So lange die Relativität der Realitäten nicht anerkannt ist, kann die Moderne (vgl. S.

83) nicht bewältigt sein. Bei dieser schwierigen Aufgabe bietet das Klavierspiel nun

eine erstaunliche und wohl einmalige Schnittstelle zwischen Kunst und

Wissenschaft, zwischen Mensch und Maschine, zwischen Geist und Welt, zwischen

Ratio und Intuition, zwischen Körper und Seele und zwischen Analytik und

Ganzheit, die interessante Fragestellungen aus unterschiedlichen Wissensgebieten

zuläßt. In Form des Computerflügels existiert diese Schnittstelle bereits.

Im Zuge der Bewältigung der Moderne wird sich unser Weltbild wohl von einem

idealen, technokratischen zu einem künstlerischen wandeln müssen. Naturwissenschaft

und Kunst scheinen sich heute, im Zustand nahezu maximaler Inkompatibilität,

die sich besonders eindrücklich auch am Phänomen des Klavierspiels manifestiert,

jedenfalls wieder aufeinander zu zu bewegen. Die Naturwissenschaft hat

sich von Ansprüchen der absoluten Exaktheit verabschiedet. Der Chemie-Nobelpreisträger

ILYA PRIPOGINE vertritt die Meinung,

"[...] wir werden die Vorstellung von der Welt als einer Maschine verlassen

müssen, um zurückzukehren zu dem alten griechischen Paradigma von der

Welt als einem Kunstwerk." (DAUCHER 1994, 23)
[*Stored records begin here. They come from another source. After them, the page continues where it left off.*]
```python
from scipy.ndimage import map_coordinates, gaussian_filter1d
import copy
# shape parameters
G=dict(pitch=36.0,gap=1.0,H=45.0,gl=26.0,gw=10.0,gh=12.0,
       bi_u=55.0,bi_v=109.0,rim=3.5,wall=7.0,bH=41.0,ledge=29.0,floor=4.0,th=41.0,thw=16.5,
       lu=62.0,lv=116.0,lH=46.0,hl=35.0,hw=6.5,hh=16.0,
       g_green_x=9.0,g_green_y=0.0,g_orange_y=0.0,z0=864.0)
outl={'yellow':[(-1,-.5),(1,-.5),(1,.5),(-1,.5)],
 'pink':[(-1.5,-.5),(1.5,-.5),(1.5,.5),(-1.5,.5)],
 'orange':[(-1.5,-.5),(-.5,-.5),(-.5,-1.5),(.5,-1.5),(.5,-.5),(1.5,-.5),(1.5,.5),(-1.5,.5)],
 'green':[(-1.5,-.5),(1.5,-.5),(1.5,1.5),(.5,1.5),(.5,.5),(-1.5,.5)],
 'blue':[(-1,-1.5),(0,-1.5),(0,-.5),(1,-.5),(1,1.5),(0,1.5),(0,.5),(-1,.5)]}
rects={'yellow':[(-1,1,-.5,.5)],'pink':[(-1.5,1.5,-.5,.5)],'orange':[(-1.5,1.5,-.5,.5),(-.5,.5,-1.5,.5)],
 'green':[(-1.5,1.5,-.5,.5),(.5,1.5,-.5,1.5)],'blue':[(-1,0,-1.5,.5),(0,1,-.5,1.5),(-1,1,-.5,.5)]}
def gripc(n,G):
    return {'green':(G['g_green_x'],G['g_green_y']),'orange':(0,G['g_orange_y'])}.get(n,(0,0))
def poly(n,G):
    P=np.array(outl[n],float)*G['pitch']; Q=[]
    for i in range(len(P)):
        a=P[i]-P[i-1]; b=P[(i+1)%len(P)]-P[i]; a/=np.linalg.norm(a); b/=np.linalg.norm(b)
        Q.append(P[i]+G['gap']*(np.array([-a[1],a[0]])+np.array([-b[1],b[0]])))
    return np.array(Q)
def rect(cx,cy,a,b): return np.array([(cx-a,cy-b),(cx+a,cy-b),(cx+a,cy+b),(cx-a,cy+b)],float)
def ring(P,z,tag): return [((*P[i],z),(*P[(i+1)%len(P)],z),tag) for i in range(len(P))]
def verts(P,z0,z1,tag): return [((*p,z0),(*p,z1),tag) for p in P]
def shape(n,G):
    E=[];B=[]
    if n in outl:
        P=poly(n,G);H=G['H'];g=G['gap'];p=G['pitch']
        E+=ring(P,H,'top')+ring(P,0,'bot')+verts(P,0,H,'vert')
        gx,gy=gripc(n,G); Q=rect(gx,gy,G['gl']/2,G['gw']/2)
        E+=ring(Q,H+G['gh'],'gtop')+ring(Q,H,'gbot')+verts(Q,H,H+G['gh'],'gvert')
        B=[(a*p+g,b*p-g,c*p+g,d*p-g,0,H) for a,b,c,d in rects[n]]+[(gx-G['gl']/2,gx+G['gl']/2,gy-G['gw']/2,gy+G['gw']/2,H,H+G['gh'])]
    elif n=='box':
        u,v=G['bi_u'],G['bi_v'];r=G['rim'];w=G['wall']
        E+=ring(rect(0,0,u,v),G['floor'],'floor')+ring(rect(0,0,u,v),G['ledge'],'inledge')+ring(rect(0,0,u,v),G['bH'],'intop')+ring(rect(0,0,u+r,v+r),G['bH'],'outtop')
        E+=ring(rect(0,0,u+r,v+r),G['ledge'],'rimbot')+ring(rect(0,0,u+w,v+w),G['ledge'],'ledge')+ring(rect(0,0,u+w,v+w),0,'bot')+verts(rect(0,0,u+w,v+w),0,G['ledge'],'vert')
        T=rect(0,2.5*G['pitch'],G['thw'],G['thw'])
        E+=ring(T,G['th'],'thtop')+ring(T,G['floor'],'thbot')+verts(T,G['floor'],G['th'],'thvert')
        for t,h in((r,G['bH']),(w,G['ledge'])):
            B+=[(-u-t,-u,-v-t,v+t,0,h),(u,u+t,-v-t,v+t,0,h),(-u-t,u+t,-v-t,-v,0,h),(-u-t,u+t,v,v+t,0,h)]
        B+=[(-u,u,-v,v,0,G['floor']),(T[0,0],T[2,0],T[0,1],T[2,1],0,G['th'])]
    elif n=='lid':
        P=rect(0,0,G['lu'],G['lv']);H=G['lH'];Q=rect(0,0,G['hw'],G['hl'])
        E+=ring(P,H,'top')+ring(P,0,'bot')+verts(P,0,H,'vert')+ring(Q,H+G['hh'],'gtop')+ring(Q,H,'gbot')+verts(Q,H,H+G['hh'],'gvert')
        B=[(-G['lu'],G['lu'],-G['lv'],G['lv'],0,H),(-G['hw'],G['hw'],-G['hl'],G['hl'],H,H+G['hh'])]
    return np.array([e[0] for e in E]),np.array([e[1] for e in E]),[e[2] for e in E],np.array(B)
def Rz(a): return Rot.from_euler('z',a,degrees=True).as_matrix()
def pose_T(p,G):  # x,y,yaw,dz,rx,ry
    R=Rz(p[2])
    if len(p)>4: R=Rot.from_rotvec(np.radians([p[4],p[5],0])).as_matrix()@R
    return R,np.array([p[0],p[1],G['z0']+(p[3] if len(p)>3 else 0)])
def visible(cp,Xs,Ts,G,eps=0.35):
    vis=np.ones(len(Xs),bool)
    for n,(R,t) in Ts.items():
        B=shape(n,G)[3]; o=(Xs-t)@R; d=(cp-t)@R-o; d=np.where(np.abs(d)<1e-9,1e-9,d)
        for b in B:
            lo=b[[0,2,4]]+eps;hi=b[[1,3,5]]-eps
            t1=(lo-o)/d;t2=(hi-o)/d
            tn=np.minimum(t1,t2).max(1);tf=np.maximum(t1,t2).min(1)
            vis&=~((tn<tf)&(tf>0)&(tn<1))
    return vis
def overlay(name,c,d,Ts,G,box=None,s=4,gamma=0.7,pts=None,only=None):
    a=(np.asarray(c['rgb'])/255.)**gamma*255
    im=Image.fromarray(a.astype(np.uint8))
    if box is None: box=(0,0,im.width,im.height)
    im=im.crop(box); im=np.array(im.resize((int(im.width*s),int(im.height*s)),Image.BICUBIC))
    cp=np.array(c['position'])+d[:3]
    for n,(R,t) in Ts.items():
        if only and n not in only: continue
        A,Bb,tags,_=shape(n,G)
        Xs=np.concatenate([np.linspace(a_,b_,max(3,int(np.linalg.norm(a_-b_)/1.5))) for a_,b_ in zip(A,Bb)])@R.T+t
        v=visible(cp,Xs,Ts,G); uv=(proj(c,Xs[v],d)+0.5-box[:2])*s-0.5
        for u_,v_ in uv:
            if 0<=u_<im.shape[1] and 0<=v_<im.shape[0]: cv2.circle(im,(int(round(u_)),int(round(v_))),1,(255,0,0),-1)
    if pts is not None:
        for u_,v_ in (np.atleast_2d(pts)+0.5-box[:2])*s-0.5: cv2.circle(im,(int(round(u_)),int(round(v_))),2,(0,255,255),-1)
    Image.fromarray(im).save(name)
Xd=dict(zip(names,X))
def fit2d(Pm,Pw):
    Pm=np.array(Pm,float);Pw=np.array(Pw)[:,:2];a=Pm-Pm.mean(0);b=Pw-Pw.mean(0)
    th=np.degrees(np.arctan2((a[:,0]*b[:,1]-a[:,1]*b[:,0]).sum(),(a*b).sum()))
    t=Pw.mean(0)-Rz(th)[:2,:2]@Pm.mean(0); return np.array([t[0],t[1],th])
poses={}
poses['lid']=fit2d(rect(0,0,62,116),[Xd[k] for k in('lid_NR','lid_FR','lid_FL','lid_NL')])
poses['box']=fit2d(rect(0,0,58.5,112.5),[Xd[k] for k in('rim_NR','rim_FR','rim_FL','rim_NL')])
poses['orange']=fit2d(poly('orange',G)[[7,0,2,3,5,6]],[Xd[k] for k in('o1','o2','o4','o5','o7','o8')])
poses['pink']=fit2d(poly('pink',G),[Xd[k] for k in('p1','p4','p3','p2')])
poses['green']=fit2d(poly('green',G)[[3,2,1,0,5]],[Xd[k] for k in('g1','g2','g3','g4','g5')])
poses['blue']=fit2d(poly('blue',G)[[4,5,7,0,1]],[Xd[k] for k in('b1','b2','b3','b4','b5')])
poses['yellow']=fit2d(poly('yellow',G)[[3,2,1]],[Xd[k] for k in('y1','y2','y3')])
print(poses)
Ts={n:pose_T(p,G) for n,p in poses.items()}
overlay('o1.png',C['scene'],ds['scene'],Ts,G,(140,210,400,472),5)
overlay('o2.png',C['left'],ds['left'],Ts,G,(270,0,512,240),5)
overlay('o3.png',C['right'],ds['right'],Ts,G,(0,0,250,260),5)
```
An den Kunstwissenschaften ist es nun, "Digitalitäten" ebenfalls aufzugeben und

sich von überholten Absolutheitsansprüchen zu lösen. Die Bedeutung der musikalischen

Kunstausübung, deren Kontakt zur Naturwissenschaft im 20. Jahrhundert völlig

zusammengebrochen ist und die sich im Dickicht zwischen virtuosen und transzendenten

Ansprüchen einerseits und linearem Denken andererseits verstrickt hat,

könnte davon profitieren.

Unter Berücksichtigung des bis heute unbewältigten Scheiterns des "musikpädagogischen

Positivismus" (vgl. Abschnitt 2.3), der bereits gegen Ende des 19. Jahrhunderts

hervortrat, aber noch heute weite Teile der Musikpädagogik beherrscht, erweist

sich das Musizieren als Musterbeispiel für die Notwendigkeit der Überwindung linearen

Denkens. Hier zeigt sich am deutlichsten, was auch in anderen Disziplinen

207


immer klarer zu Tage tritt: dass die von schriftlichen Kategorien dominierte Denkweise

unserer Kultur nur eine von vielen und vor allem nicht die allenthalben geeignetste

Weltsicht liefern kann.

Ein Bildungssystem, das sich vorwiegend auf eine bestimmte Medienart stützt, erzeugt

aber zwangsläufig eine von diesen Medien geprägte Wahrnehmung. Die Auswirkungen

dieses Bildungssystems auf das Denken beschreibt HANS DAUCHER in

einem Aufsatz zur Tagung Naturwissenschaft und Kunst, Kunst und Naturwissenschaft

folgendermaßen:

208

"Nun ist unser Bildungssystem nahezu ausschließlich verbal orientiert. Diese

Einseitigkeit zeigt Folgen, die kaum reflektiert werden.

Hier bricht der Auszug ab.